Children's Ear Infections

Otitis Media in Babies and Children

Children's Ear Infections

Children’s ear infection, the all too common problem scientifically referred to otitis media. I truly believe that, in general, the immediate assumption that the children’s ear infection is bacterial, and the anti-biotic prescription of amoxicillin is all too common, and is not necessarily the way to go.

Let’s start with the most basic question. How do you really know that your child is suffering from a children’s ear infection? It seems that your child exhibits some symptoms of a cold and, if the child is old enough, starts to complain about ear pain. You go to the doctor and after looking in the child’s ear for what seems like less than a few seconds, the diagnosis of an ear infection is made. Generally, an antibiotic is prescribed and if this is one of the child’s first ear infections, amoxicillin is likely the antibiotic. Since amoxicillin is a broad spectrum antibiotic, it can kill a wide variety of bacteria.

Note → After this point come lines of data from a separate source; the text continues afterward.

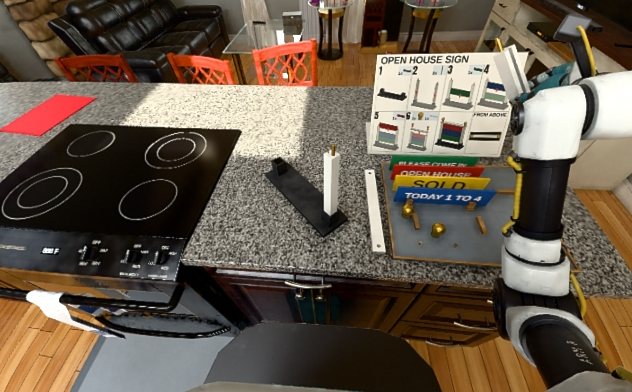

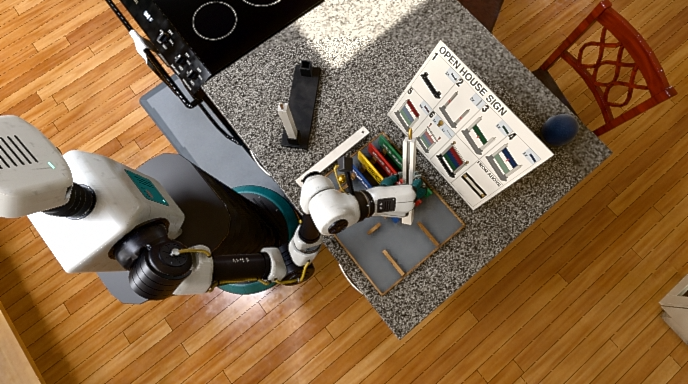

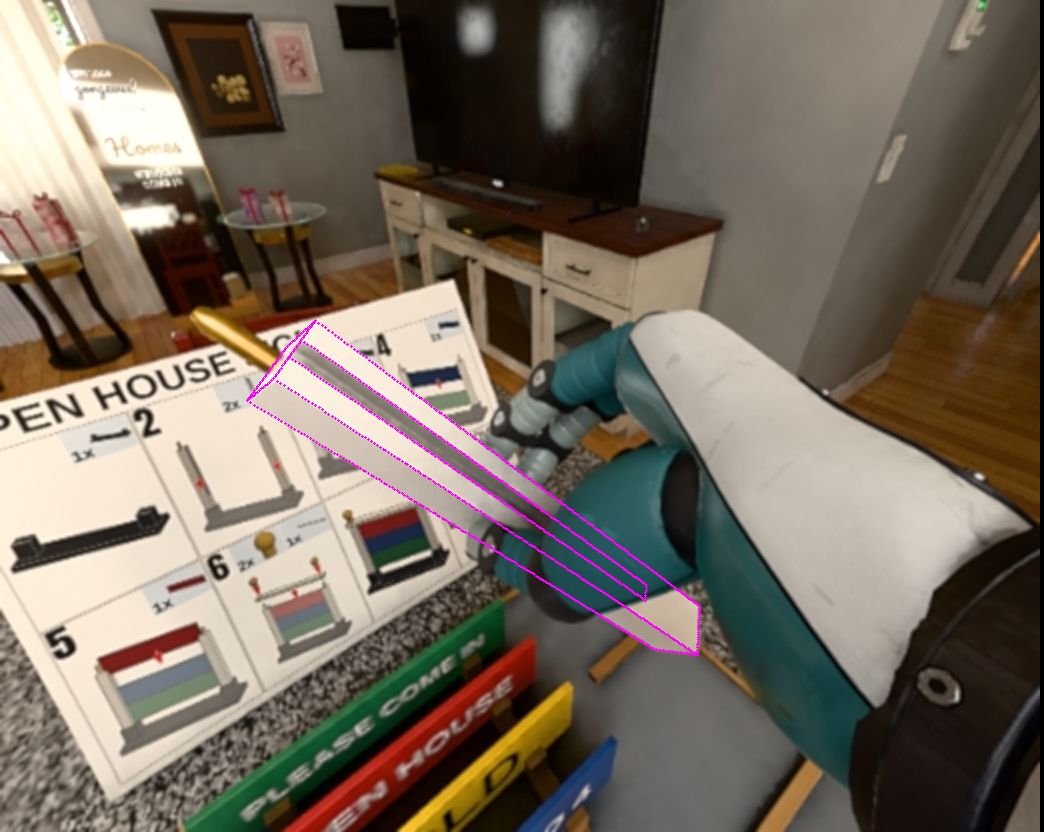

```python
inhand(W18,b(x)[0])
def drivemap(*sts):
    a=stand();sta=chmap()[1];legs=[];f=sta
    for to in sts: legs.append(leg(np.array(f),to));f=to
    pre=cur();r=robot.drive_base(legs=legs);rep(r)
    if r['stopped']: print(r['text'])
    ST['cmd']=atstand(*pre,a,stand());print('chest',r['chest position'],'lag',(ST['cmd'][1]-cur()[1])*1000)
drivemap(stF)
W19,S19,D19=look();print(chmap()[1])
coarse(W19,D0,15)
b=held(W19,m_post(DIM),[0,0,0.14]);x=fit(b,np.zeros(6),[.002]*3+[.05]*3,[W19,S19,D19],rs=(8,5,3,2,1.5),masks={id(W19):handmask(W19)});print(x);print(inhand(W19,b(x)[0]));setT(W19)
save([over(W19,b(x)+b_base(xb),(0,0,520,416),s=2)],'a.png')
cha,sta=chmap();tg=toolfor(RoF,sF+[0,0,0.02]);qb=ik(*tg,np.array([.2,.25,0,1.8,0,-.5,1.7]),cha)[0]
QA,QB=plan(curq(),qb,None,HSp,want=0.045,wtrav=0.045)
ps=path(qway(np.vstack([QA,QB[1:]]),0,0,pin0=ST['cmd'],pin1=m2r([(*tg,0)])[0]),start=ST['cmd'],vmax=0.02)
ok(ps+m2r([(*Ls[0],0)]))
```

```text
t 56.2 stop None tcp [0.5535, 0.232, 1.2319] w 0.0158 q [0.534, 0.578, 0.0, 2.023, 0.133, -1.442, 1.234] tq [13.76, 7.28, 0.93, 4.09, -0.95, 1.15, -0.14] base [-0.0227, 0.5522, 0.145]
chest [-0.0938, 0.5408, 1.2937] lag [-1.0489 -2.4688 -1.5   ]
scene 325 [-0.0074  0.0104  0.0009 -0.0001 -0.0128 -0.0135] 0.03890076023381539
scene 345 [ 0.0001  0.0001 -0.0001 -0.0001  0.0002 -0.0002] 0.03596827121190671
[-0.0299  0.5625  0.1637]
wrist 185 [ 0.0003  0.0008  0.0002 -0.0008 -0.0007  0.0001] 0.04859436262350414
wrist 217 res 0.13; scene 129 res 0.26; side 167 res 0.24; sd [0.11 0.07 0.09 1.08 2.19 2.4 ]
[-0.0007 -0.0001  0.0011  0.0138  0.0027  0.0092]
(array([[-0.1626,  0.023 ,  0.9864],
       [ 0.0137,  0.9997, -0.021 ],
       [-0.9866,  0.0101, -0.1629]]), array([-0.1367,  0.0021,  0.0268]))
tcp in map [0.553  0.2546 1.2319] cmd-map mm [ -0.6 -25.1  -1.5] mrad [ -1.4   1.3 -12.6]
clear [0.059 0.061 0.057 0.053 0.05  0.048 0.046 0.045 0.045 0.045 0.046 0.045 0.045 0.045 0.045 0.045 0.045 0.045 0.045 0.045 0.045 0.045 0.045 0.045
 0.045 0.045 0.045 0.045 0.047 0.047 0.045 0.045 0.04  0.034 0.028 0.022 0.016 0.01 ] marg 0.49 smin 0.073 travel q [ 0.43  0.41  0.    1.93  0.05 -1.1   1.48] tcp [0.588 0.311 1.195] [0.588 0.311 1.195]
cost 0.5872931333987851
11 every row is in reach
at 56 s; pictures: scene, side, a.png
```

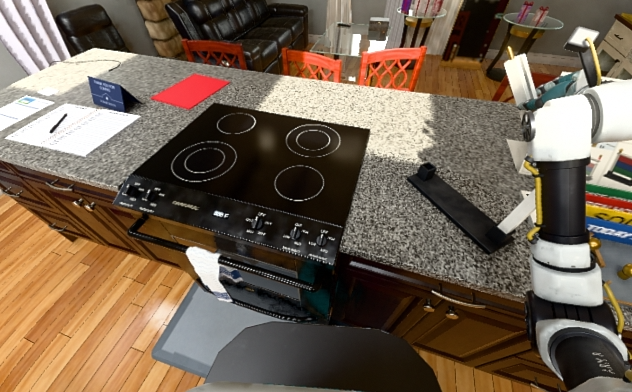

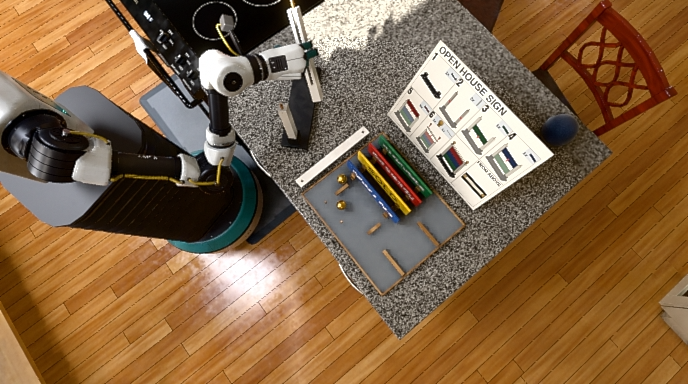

Studies have shown that the majority of otitis media (children’s ear infection) cases are not of bacterial origin. Less than half of the otitis media cases have been shown to be bacterial in origin with 60% being either viral or sterile effusion (fluid that does not contain bacteria or viruses). The diagnosis of a true ear infection and the prescription for antibiotic should not be made lightly.

It is unfortunate that after the antibiotic has been prescribed, seldom is a probiotic (healthy gut bacteria) prescribed. The antibiotic kills off good and bad bacteria and healthy bacteria should be used to help restore normal flora. Parents have commented that if their child is prescribed an antibiotic early on in the winter season, their immune function seems to be weaker for the rest of the year and they catch everything that comes along. Also, children who have a history multiple antibiotic uses and no probiotic uses tend to have a higher incidence of GI issues and food allergies later in life.

I would like to discuss options that may help you avoid children’s ear infections, and natural remedies that may help alleviate some of the symptoms. Acute ear infections affect 2/3 of American children by two years of age and chronic ear infections affect 2/3 of children under the age of six. Understanding the common causes could lead to avoidance and over all a healthier child.

The primary risk factors for otitis media are day care attendance, wood burning stoves, parental smoking and not being breast fed. The underlying commonalities are things that lead to abnormal Eustachian tube function. Obstruction of the Eustachian tube leads first to fluid buildup and then, if bacteria start to grow, bacterial infection. Obstruction results from collapse of the tube, blockage with mucus in response to allergy or irritation, or infection.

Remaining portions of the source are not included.